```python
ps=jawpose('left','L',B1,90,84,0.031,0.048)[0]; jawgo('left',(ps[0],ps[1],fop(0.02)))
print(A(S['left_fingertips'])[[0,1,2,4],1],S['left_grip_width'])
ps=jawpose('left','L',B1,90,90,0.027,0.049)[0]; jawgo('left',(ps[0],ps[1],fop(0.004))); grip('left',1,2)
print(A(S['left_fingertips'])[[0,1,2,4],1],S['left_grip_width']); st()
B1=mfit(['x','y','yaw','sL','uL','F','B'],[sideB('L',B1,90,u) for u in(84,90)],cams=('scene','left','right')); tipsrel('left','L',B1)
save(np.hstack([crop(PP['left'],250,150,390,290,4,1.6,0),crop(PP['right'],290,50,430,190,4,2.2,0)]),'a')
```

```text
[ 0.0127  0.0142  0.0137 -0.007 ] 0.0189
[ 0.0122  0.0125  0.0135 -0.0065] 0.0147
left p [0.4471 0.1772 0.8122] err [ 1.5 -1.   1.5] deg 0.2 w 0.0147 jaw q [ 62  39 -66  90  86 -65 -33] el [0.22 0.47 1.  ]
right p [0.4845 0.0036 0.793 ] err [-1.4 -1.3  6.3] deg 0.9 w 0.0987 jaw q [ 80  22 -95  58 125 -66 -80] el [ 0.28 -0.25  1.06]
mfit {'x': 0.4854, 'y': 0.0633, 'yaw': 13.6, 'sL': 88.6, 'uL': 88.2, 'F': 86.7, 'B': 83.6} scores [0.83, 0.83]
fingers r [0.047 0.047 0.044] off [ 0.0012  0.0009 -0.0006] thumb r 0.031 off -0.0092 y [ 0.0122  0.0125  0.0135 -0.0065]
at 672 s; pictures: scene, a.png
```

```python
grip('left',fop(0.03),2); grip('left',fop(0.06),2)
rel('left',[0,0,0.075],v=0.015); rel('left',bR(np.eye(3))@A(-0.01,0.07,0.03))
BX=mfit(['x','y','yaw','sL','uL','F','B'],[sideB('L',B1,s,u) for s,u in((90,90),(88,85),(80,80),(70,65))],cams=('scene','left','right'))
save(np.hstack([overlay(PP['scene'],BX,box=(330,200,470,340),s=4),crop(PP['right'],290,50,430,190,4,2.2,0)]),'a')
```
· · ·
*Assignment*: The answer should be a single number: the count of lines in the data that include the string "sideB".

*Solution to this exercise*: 2